Recessions vary considerably in depth, breadth, and length. Thankfully, not all recessions are as bad as The Great Recession / Financial Crisis. While it is certainly painful for folks who lose jobs and/or face financial uncertainty, the U.S. economy has always bounced back - and then some. Jobs come back and the economy rolls along. The chart below illustrates the unprecedented growth of the U.S. economy post World War II.
What happens to the stock market before, during and after a recession?
The S&P 500 actually rose an average of 1% during all recession periods since 1945. In over half of the 13 years with recessions since 1945, the S&P 500 has posted positive returnsii.
Why would the stock market go up during a recession?
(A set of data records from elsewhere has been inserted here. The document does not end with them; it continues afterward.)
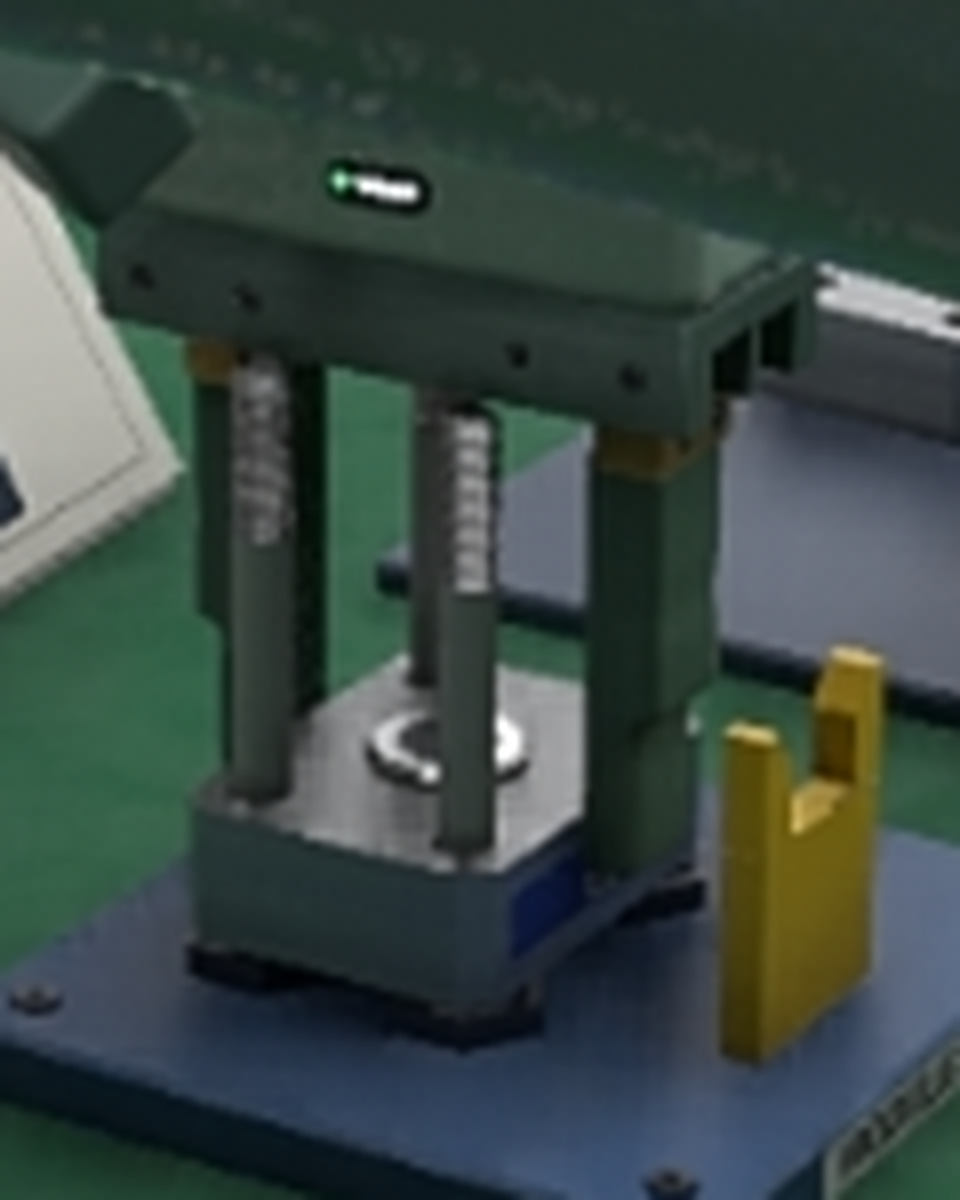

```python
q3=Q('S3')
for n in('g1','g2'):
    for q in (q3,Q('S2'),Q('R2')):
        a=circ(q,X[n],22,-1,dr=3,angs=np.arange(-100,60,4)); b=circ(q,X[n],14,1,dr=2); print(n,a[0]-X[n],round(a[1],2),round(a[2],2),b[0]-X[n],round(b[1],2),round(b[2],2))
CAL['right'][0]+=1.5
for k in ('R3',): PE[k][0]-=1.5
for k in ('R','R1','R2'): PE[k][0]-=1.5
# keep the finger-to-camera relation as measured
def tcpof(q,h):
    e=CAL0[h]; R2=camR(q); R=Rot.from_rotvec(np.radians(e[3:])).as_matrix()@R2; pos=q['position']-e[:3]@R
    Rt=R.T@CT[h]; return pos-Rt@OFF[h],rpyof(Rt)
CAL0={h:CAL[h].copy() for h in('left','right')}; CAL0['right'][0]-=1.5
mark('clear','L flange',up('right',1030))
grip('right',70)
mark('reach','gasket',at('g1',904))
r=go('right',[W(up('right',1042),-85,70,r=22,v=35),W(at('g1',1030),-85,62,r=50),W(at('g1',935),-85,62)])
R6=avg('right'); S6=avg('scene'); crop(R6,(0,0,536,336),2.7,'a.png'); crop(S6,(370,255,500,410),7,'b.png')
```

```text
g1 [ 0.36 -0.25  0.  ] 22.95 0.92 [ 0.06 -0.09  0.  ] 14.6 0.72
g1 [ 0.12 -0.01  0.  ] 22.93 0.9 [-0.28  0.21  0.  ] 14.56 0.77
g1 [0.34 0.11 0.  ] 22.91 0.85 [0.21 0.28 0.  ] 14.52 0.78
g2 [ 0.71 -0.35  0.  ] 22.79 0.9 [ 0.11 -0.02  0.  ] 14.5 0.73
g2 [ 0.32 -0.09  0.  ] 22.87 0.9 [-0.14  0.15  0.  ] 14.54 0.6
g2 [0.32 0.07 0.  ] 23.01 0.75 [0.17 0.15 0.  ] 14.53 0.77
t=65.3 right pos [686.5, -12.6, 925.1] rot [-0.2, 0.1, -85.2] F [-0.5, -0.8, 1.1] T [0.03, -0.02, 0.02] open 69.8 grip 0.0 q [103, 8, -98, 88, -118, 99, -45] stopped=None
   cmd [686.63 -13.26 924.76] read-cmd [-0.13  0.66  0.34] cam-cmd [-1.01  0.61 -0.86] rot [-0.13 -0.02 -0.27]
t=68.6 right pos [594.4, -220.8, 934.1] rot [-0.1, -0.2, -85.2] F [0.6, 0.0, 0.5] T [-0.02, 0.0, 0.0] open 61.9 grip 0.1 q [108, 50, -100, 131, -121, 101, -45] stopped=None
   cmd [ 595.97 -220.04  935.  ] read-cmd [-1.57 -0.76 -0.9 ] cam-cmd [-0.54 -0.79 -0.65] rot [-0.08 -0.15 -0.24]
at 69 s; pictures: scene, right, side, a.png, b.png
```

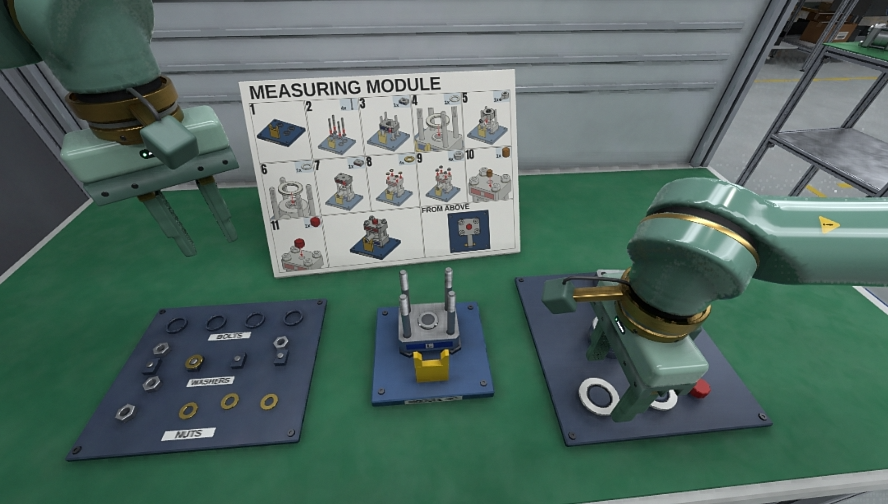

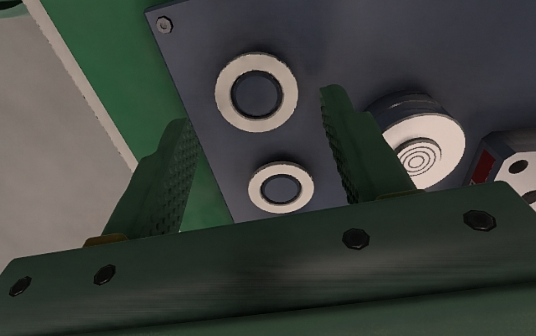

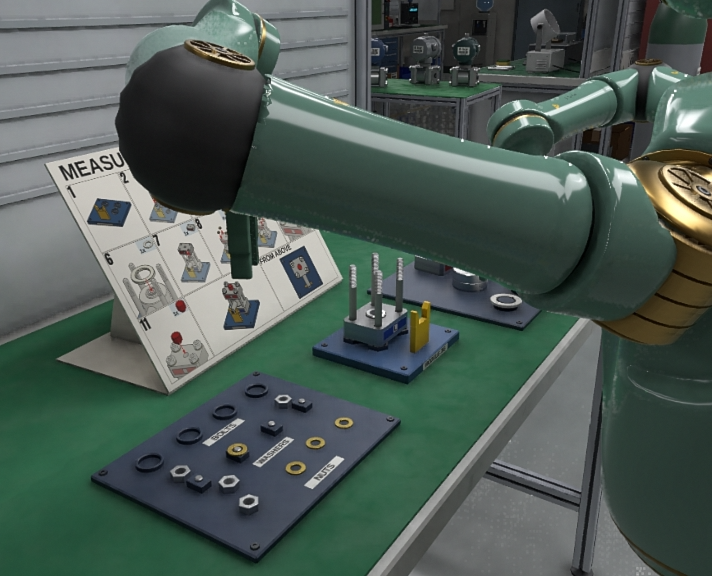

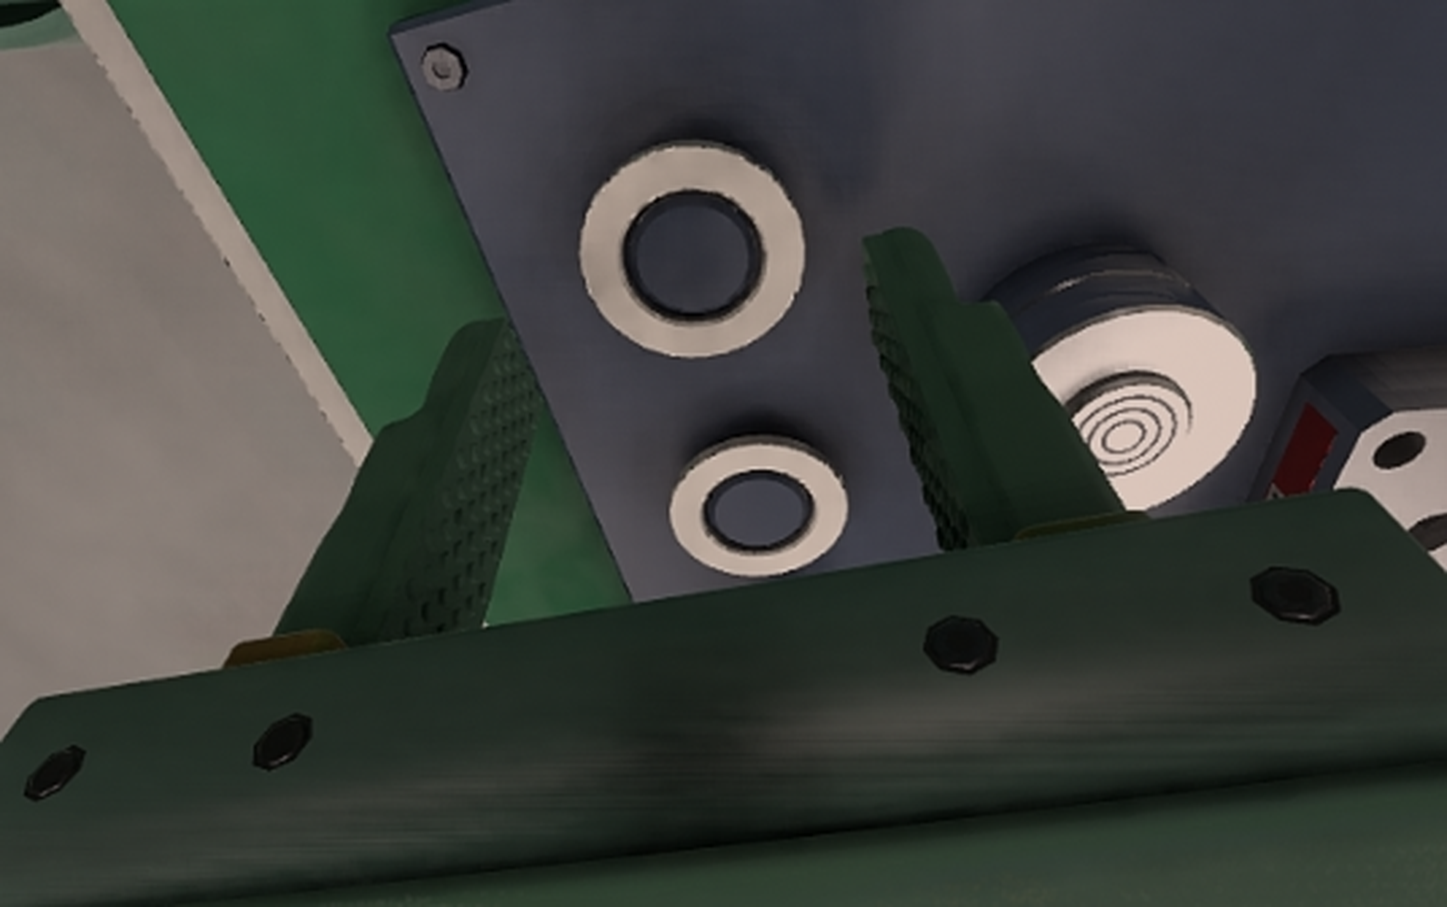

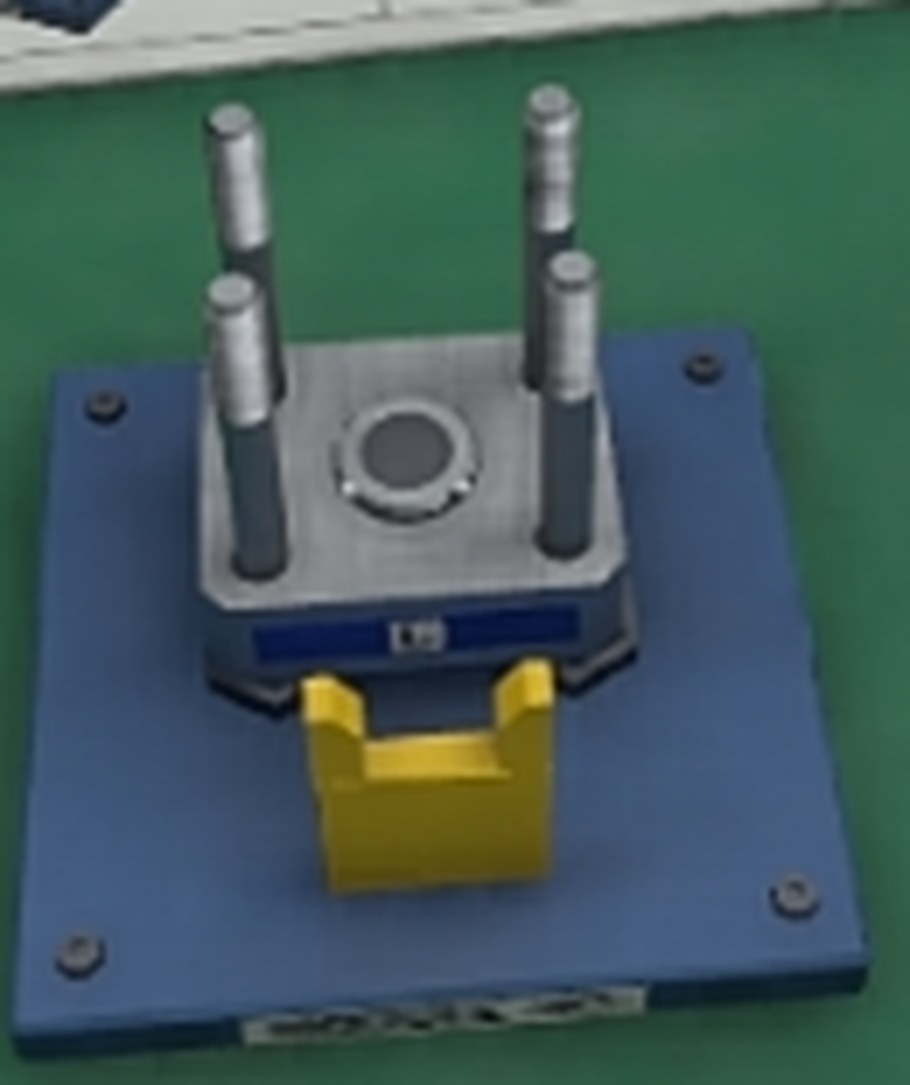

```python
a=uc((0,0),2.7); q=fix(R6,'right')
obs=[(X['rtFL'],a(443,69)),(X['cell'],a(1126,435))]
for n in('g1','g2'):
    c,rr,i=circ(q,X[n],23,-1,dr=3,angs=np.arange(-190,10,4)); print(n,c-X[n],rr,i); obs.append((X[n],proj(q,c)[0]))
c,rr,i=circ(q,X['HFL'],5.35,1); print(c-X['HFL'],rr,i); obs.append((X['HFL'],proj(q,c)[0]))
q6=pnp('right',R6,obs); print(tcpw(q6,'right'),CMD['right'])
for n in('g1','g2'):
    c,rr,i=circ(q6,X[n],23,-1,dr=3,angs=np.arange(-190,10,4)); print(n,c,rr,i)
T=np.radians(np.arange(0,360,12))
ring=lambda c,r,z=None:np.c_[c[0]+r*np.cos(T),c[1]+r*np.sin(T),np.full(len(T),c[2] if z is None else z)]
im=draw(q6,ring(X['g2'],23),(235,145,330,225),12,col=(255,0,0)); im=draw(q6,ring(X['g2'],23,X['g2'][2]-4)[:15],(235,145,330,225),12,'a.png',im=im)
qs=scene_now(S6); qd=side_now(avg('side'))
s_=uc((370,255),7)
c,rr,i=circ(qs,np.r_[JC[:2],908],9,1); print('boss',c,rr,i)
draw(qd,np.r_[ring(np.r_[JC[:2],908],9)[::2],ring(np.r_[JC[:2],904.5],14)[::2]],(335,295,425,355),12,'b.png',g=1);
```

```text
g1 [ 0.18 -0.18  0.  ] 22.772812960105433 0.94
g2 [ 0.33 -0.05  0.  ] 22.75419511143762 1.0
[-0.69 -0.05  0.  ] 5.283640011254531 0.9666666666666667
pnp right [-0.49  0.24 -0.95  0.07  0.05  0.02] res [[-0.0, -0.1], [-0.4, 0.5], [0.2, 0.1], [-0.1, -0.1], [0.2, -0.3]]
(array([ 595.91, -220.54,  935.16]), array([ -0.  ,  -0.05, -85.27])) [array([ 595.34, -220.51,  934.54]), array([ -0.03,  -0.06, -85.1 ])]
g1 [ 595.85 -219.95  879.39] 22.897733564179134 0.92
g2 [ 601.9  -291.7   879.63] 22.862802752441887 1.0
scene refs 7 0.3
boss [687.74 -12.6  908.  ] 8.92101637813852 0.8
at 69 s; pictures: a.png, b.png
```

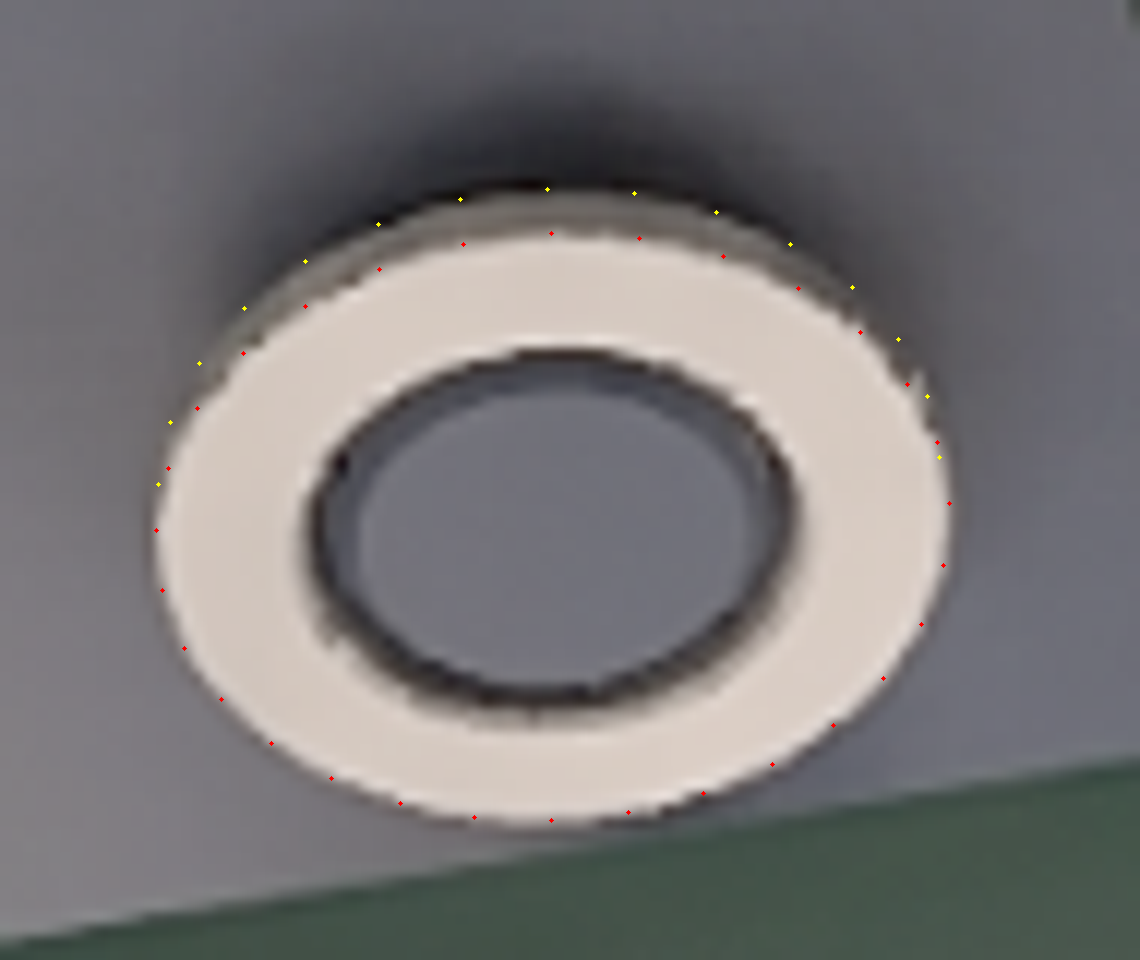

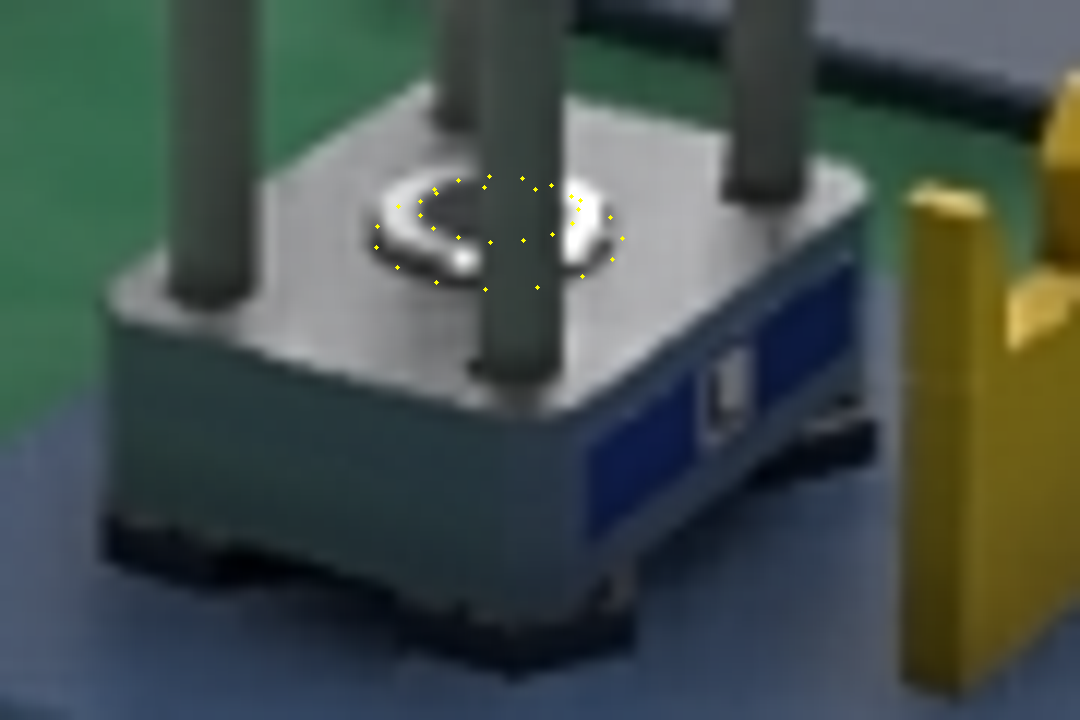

Well, picture this: You are an investor who analyzes the economy and the markets all day every day (e.g., us here at WFS). You spend your days forecasting future possibilities and probabilities so that you can make the best decisions as to where to invest. The key word here is future. Now multiply this by all of the other investors in the market. If the consensus opinion is that we are headed for a recession, then that consensus opinion is normally already priced into the stock market. Investors have already traded in their portfolios in anticipation of a recession.
The market typically begins to sell off before a recession. The chart below shows the stock market with the shaded areas representing recessions.
S&P 500 (log scale), Recessions in Shaded Areas
Source: S&P Global
The other thing about recessions is that we won’t officially know we are in one until after the fact. It takes a while to compile all of the data needed to make that call. We could be out of a recession before we even knew we were in one!
Most important: The stock market has fully recovered and continued to go up from there following every recession. Every single one. I believe that trend will continue going forward. The majority of publicly-traded companies are in good financial shape. These firms can easily withstand any short-term blip in the economy. The world continues to develop. New middle class consumers create increased demand for products and services. Advances in technology and health care will continue to improve living conditions for people worldwide. In my opinion, now is a great time to start putting money to work for the long term.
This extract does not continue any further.